Before you turn down the thermostat, turn to the past — our ancestors had some pretty cool ways to beat the summer heat

Wednesday, July 27, 2016

Image

Photo: Shutterstock

The Romans had a name for those sultry sweltering days of July and August: the Dog Days of summer. They thought the oppressive heat was caused by the star Sirius, also known as the Dog Star, which rises and sets with the sun during the summer months. 

But the Romans didn’t just talk about the weather. They also gave a lot of thought to finding ways to keep cool, as did most ancient peoples who lived in hot climates. Why should we care how people chilled out thousands of years ago? As it turns out, many of their solutions are still great ways to beat the summer heat.

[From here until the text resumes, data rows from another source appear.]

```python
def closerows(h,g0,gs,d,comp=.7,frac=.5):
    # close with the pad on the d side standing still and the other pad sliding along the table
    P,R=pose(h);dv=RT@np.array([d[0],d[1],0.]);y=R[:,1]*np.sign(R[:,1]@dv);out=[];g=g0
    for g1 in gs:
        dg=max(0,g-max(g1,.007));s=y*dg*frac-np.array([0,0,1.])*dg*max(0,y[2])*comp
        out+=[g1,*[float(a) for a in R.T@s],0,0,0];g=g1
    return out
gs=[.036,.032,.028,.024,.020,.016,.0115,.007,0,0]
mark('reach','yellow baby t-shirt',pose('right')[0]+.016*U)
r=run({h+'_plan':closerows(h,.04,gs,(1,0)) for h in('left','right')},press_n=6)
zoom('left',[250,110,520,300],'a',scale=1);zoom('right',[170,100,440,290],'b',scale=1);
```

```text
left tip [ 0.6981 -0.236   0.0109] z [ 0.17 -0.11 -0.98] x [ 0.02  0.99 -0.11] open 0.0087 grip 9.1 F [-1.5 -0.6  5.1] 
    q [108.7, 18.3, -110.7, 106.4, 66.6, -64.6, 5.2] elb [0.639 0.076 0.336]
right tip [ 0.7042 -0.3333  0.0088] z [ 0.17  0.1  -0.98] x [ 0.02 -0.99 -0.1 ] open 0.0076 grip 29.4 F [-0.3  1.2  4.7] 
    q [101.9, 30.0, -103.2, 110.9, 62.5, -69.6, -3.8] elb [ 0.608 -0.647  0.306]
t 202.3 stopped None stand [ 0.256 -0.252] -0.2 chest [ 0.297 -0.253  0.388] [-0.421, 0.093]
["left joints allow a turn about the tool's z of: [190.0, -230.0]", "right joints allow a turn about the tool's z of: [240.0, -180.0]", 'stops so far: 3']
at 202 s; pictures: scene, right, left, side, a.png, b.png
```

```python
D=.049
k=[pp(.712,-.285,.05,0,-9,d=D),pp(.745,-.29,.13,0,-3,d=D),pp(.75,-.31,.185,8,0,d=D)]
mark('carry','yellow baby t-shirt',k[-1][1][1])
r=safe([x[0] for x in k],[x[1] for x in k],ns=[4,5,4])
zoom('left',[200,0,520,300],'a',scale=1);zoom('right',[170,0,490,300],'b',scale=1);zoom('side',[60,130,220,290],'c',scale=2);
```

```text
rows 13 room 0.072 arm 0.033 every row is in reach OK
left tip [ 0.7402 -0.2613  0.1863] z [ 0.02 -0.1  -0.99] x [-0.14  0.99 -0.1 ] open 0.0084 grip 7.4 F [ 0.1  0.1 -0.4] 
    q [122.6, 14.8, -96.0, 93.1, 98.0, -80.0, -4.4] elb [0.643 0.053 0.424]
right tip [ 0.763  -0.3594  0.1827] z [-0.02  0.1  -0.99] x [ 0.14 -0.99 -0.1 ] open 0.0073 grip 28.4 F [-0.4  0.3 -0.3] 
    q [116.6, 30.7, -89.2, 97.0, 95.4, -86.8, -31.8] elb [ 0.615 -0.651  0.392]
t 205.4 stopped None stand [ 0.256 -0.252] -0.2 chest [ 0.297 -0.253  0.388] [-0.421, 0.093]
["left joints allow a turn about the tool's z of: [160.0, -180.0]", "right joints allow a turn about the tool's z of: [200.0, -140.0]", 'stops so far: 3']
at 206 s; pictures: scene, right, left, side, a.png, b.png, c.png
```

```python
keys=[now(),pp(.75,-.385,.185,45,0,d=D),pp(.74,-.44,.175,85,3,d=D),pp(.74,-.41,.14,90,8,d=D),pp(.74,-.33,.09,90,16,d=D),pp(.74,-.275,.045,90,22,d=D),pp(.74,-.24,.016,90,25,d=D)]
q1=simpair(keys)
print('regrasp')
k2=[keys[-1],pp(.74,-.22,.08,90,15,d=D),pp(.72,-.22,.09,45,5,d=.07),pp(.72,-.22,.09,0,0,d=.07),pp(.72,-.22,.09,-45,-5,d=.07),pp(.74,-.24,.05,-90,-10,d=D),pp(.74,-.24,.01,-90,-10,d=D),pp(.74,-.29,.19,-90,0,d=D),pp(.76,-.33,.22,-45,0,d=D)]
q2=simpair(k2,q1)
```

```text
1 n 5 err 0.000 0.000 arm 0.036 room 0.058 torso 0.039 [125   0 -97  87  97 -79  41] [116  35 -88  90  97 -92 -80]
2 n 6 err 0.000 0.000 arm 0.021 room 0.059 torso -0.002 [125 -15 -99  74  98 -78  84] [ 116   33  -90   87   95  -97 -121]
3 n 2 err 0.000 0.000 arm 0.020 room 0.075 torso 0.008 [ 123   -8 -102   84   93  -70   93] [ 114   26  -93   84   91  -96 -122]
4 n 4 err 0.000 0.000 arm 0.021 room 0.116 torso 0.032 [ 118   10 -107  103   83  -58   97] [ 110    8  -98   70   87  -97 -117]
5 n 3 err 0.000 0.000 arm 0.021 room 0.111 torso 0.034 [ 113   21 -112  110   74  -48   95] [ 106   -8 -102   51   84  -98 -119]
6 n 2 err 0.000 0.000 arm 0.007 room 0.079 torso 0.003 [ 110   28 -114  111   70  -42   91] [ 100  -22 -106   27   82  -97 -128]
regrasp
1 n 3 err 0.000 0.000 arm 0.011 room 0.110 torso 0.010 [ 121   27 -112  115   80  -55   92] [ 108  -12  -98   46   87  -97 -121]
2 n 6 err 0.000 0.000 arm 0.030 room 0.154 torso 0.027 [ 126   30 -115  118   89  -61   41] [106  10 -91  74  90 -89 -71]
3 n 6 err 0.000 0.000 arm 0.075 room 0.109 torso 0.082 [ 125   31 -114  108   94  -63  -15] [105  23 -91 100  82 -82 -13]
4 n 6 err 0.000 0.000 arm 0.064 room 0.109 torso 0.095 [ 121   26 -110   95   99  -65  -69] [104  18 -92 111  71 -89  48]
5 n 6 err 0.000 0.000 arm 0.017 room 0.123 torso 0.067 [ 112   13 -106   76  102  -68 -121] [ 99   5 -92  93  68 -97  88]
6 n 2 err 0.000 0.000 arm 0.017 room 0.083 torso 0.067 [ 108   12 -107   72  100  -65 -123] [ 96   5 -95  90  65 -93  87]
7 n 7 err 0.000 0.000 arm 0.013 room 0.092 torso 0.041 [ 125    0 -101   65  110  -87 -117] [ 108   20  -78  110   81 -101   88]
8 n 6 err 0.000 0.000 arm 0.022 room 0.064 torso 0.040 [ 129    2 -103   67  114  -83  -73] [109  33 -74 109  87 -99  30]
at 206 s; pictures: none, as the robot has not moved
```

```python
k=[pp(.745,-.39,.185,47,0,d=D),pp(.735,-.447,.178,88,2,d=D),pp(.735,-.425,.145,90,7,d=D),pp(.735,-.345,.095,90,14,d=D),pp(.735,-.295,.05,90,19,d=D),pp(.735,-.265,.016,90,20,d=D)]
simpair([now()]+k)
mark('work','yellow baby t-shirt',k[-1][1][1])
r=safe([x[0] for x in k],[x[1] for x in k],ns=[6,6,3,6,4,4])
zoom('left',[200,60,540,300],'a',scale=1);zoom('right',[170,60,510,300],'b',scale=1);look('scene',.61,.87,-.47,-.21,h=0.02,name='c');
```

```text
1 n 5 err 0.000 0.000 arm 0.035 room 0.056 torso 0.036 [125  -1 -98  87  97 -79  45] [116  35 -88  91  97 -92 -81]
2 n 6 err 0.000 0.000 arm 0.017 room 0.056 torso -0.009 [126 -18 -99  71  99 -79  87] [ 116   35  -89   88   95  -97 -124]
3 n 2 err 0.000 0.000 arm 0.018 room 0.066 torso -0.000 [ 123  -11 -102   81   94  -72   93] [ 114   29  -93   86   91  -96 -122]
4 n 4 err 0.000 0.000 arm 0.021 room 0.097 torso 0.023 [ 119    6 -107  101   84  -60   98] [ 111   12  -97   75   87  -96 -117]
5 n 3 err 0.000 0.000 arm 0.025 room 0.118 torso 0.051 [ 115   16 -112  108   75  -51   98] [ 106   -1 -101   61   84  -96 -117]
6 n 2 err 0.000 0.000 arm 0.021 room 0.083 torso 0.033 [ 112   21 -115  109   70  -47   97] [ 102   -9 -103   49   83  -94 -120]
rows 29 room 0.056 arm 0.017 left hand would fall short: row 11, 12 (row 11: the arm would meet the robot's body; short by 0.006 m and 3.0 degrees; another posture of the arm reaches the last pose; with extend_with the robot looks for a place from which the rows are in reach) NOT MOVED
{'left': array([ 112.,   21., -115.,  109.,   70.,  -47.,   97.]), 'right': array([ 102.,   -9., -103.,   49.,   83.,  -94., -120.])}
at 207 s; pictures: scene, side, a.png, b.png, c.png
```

Out of Sight, Out of Sunlight

If you’ve ever explored a cave, you already know the temperature inside is cooler than the air outside. An underground room, such as a basement, will also usually be cooler than the rooms on upper levels. While our early ancestors instinctively gravitated to these dark and deep places to get away from the blazing sun, not everyone liked to live in damp and completely sunless spaces. Some people therefore discovered that using mud to build houses could keep the interiors relatively cool, while allowing in some light through either a hole in the roof or small windows. 

Mud dwellings built by the Pueblo Indians in the American Southwest are still standing. You can also find mud houses in many parts of Africa. But other early peoples, such as a few ancestors of the Pueblo Indians, found a loftier way to stay cool: They built homes under the ridge of a cliff to create shade. A remarkable example is the 13th-century Cliff Palace found in Colorado’s Mesa Verde National Park. Dwellings for about 100 people were built into a cliff, whose massive upper ridge sheltered many of the buildings from the hot sun for at least part of the day.


TIPS FOR TODAY

If you don’t fancy living in a cave or cellar or under a jutting cliff, here are a few “shady” things you can do to lower the heat:

• Keep your blinds and curtains shut during the hottest part of the day to block out the light. 

• Add awnings to windows — the shade they provide will cool the air before it drifts inside your home. A covered porch will do the same thing.

• If you don’t want to build an entire porch, consider adding an overhang to the roof — it will also stop the summer sun from directly hitting your house. 

• Planting shade trees is yet another way to protect your home from the blazing sun. 

• If you’ll be outside, use a parasol to create shade.


Photo: Shutterstock

Water Ways

“Go jump in a lake” might be the most sensible advice on a hot day. We Jews, of course, had our mikvaos, which were pleasantly cool. The Romans were enthusiastic builders of bathhouses that had both heated and cold waters to bathe in. The cold pool was called a frigidarium, and the term was also used for separate swimming pools that were built in some cities and palaces. In Eretz Yisrael, Herod built elaborate palaces in Masada, Jericho, and Herodium, which included bathhouses and swimming pools, and the remains of some of them can still be seen today.